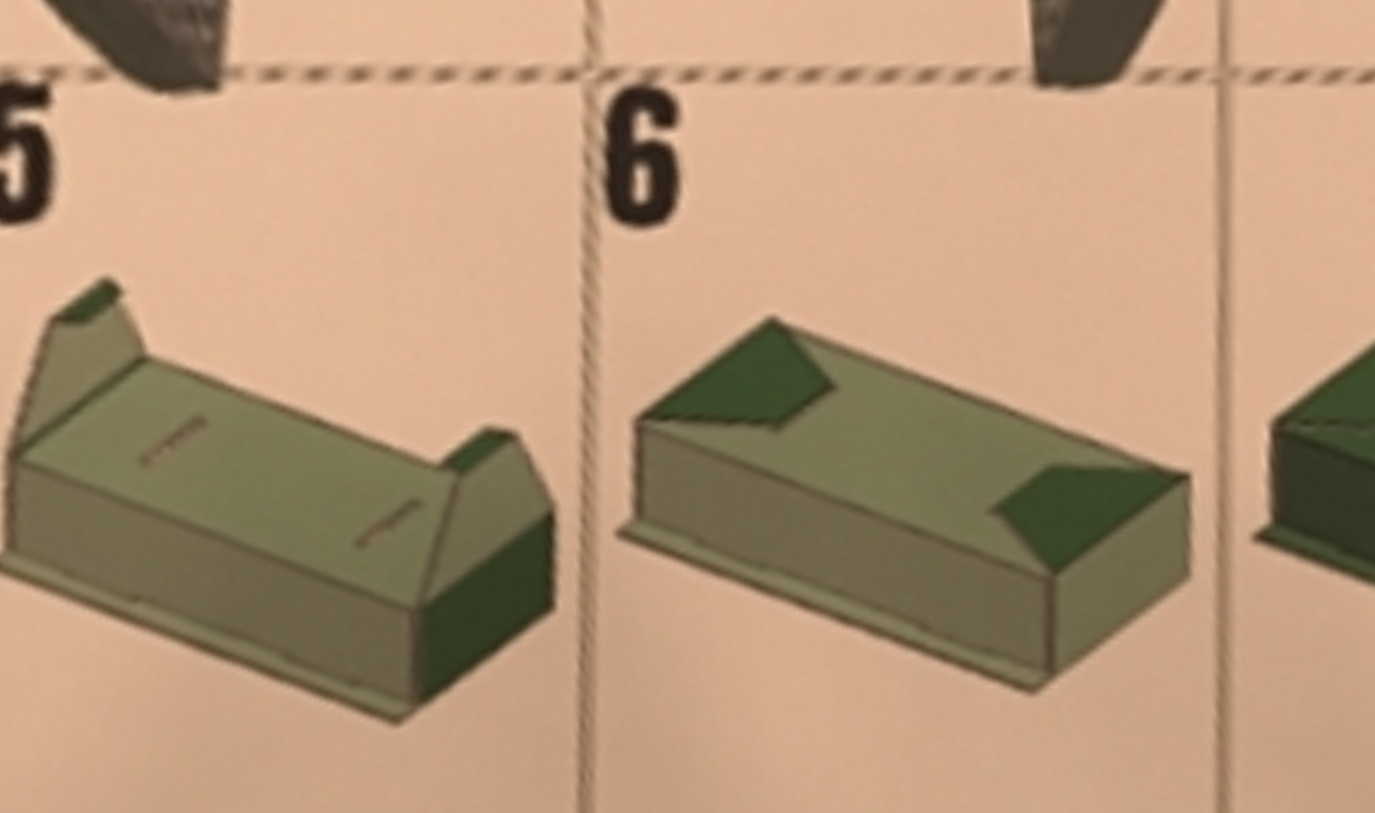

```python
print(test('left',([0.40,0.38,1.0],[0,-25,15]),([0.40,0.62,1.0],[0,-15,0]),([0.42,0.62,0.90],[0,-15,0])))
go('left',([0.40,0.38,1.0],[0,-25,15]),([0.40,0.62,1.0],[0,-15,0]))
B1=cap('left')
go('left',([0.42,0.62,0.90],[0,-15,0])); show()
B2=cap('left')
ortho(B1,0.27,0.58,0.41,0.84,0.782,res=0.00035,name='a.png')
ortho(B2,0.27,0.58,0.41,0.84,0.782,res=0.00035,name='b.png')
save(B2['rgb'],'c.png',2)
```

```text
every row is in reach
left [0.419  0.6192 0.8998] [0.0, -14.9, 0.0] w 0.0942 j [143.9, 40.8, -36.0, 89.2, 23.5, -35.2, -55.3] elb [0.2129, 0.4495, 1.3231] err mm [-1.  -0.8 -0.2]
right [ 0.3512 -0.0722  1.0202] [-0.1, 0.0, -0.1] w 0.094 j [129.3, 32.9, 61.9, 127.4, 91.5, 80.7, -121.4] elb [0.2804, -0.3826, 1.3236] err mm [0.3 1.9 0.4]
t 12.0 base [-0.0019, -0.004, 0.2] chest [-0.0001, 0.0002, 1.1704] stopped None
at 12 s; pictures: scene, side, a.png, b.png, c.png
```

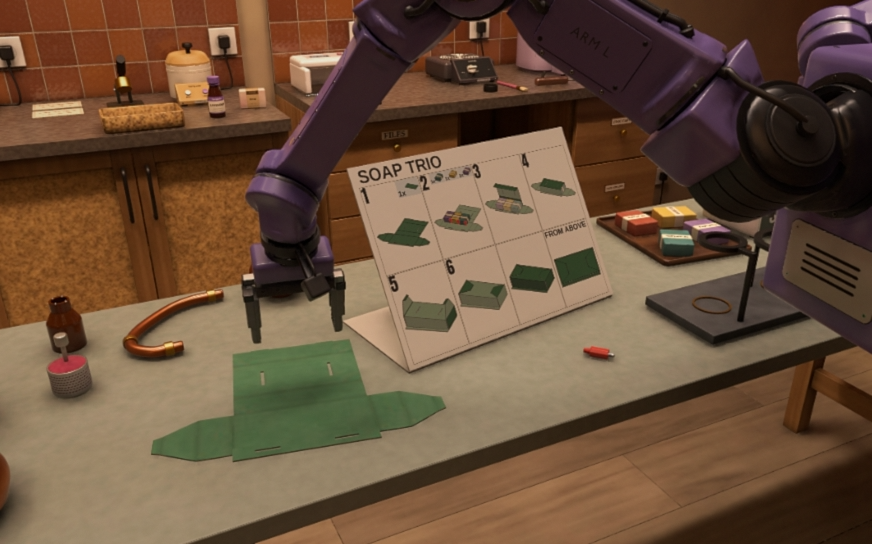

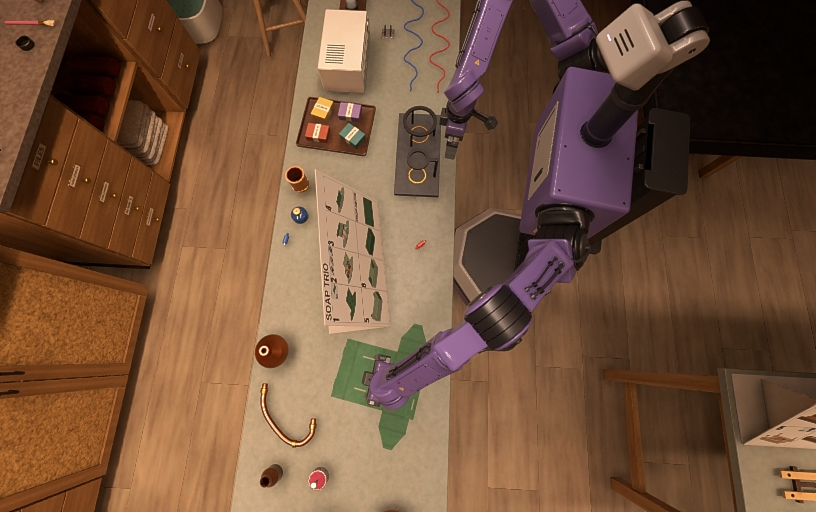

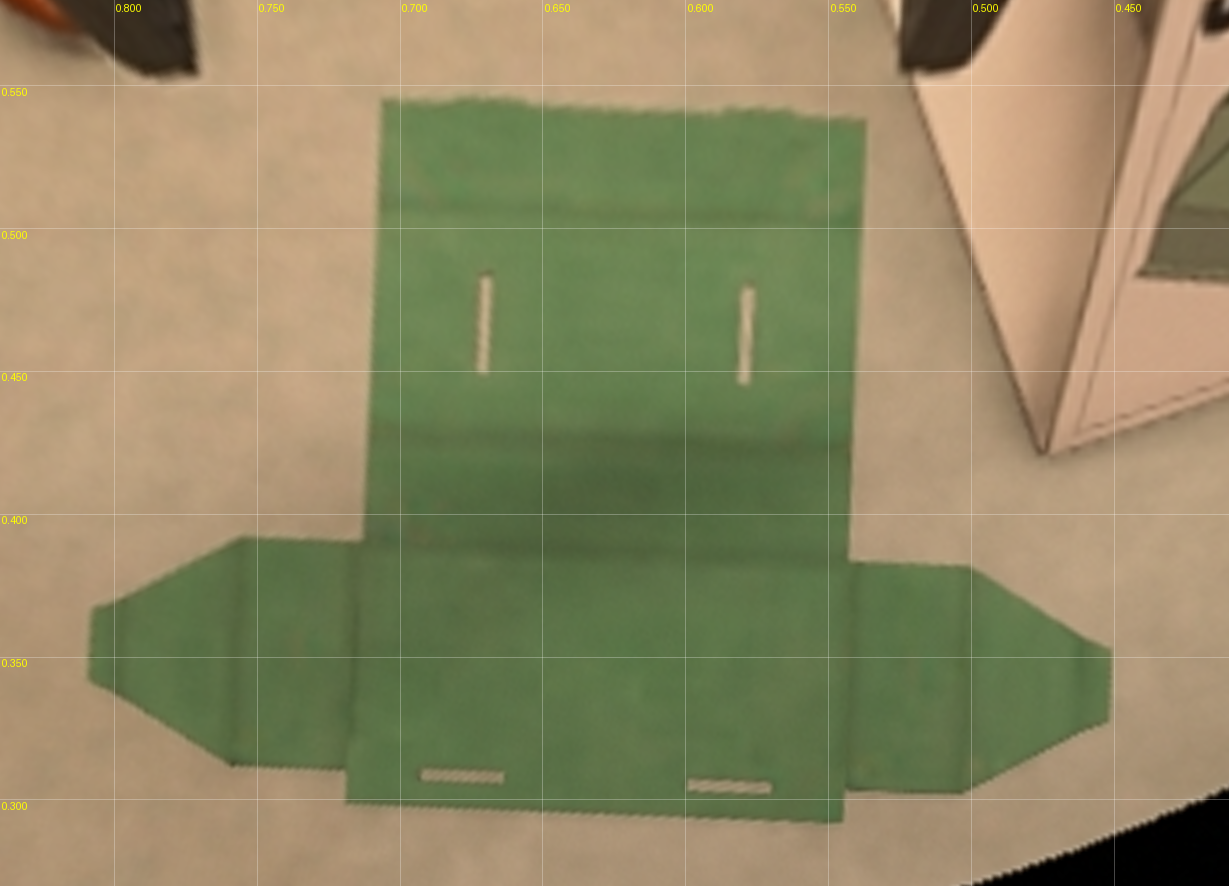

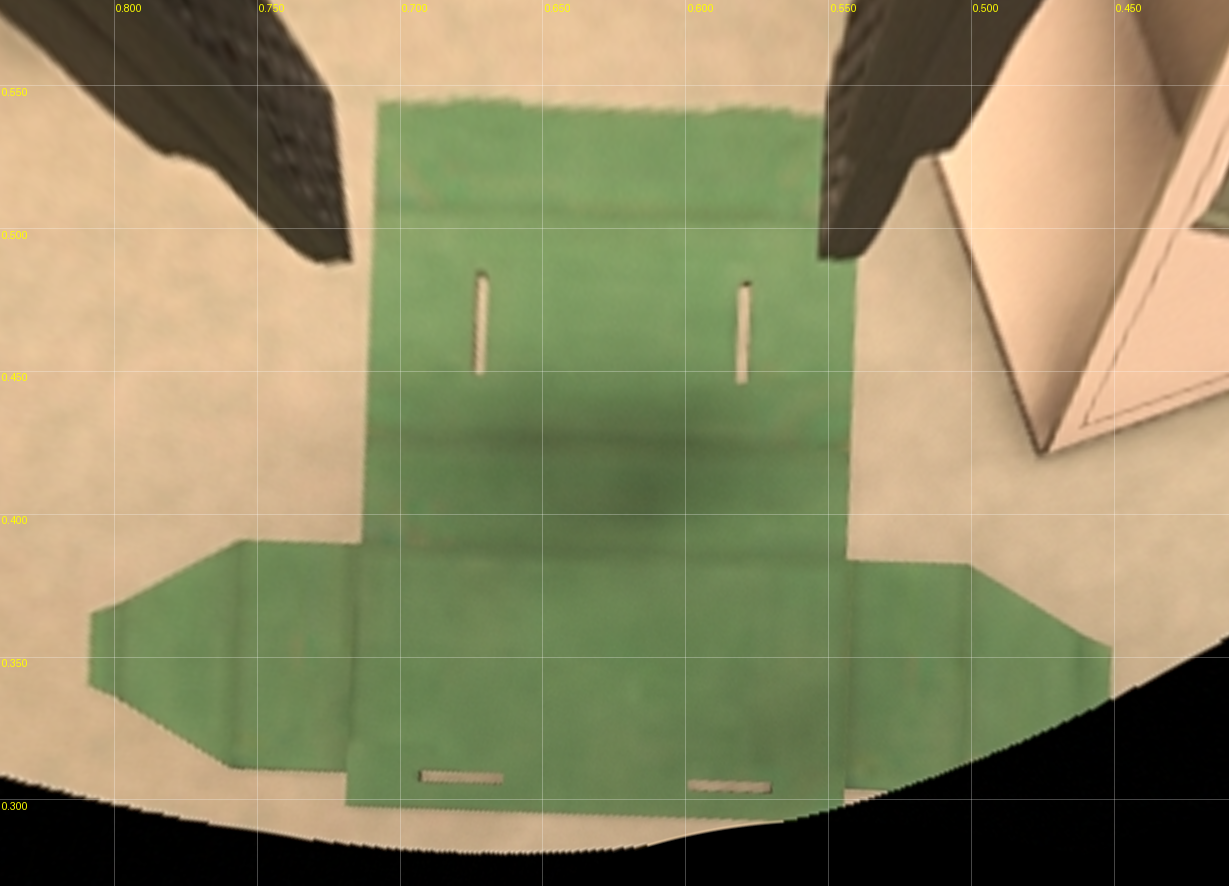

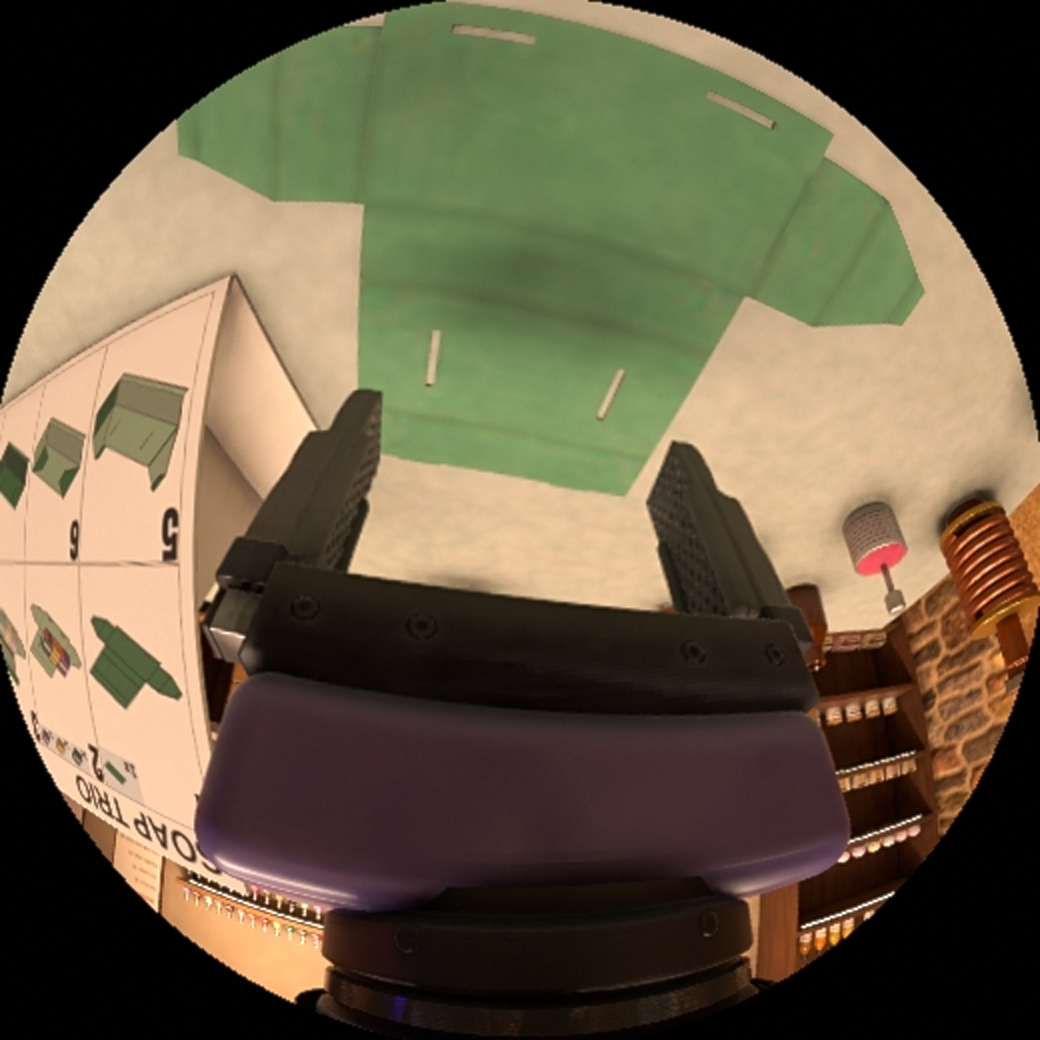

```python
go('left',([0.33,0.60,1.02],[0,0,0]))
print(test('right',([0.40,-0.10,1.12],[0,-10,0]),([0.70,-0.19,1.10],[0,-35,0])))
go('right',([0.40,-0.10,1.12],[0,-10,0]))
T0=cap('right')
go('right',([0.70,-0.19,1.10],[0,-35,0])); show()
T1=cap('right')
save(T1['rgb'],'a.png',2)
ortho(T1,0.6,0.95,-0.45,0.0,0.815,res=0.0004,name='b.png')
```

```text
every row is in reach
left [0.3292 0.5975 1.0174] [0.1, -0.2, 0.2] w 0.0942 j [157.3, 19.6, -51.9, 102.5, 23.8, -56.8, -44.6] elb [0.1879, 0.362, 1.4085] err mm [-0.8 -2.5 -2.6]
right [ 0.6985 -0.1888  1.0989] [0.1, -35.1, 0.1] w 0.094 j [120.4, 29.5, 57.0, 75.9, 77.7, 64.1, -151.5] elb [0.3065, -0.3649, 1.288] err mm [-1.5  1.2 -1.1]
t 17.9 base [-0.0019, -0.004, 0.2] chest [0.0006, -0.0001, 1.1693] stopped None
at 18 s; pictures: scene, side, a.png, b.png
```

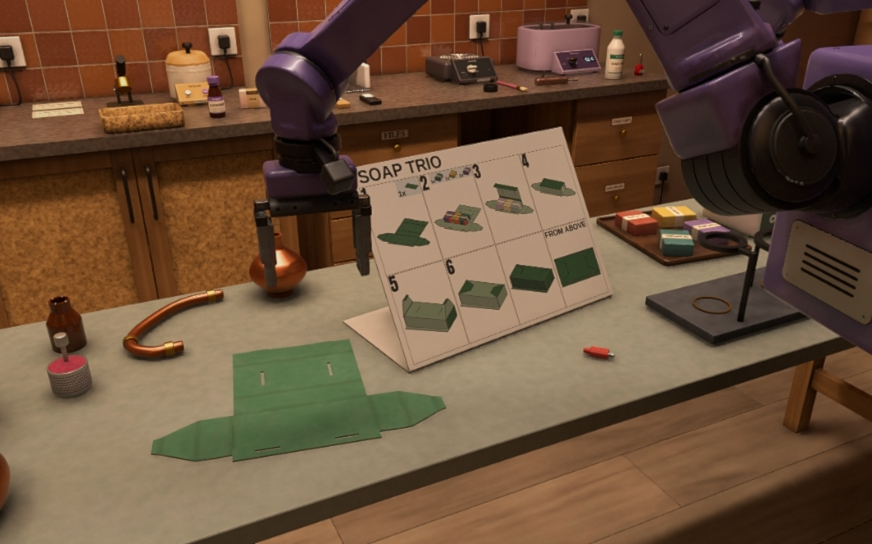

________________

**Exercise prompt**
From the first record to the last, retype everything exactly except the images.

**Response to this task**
```python
print(test('left',([0.40,0.38,1.0],[0,-25,15]),([0.40,0.62,1.0],[0,-15,0]),([0.42,0.62,0.90],[0,-15,0])))
go('left',([0.40,0.38,1.0],[0,-25,15]),([0.40,0.62,1.0],[0,-15,0]))
B1=cap('left')
go('left',([0.42,0.62,0.90],[0,-15,0])); show()
B2=cap('left')
ortho(B1,0.27,0.58,0.41,0.84,0.782,res=0.00035,name='a.png')
ortho(B2,0.27,0.58,0.41,0.84,0.782,res=0.00035,name='b.png')
save(B2['rgb'],'c.png',2)
```

```text
every row is in reach
left [0.419  0.6192 0.8998] [0.0, -14.9, 0.0] w 0.0942 j [143.9, 40.8, -36.0, 89.2, 23.5, -35.2, -55.3] elb [0.2129, 0.4495, 1.3231] err mm [-1.  -0.8 -0.2]
right [ 0.3512 -0.0722  1.0202] [-0.1, 0.0, -0.1] w 0.094 j [129.3, 32.9, 61.9, 127.4, 91.5, 80.7, -121.4] elb [0.2804, -0.3826, 1.3236] err mm [0.3 1.9 0.4]
t 12.0 base [-0.0019, -0.004, 0.2] chest [-0.0001, 0.0002, 1.1704] stopped None
at 12 s; pictures: scene, side, a.png, b.png, c.png
```






```python
go('left',([0.33,0.60,1.02],[0,0,0]))
print(test('right',([0.40,-0.10,1.12],[0,-10,0]),([0.70,-0.19,1.10],[0,-35,0])))
go('right',([0.40,-0.10,1.12],[0,-10,0]))
T0=cap('right')
go('right',([0.70,-0.19,1.10],[0,-35,0])); show()
T1=cap('right')
save(T1['rgb'],'a.png',2)
ortho(T1,0.6,0.95,-0.45,0.0,0.815,res=0.0004,name='b.png')
```

```text
every row is in reach
left [0.3292 0.5975 1.0174] [0.1, -0.2, 0.2] w 0.0942 j [157.3, 19.6, -51.9, 102.5, 23.8, -56.8, -44.6] elb [0.1879, 0.362, 1.4085] err mm [-0.8 -2.5 -2.6]
right [ 0.6985 -0.1888  1.0989] [0.1, -35.1, 0.1] w 0.094 j [120.4, 29.5, 57.0, 75.9, 77.7, 64.1, -151.5] elb [0.3065, -0.3649, 1.288] err mm [-1.5  1.2 -1.1]
t 17.9 base [-0.0019, -0.004, 0.2] chest [0.0006, -0.0001, 1.1693] stopped None
at 18 s; pictures: scene, side, a.png, b.png
```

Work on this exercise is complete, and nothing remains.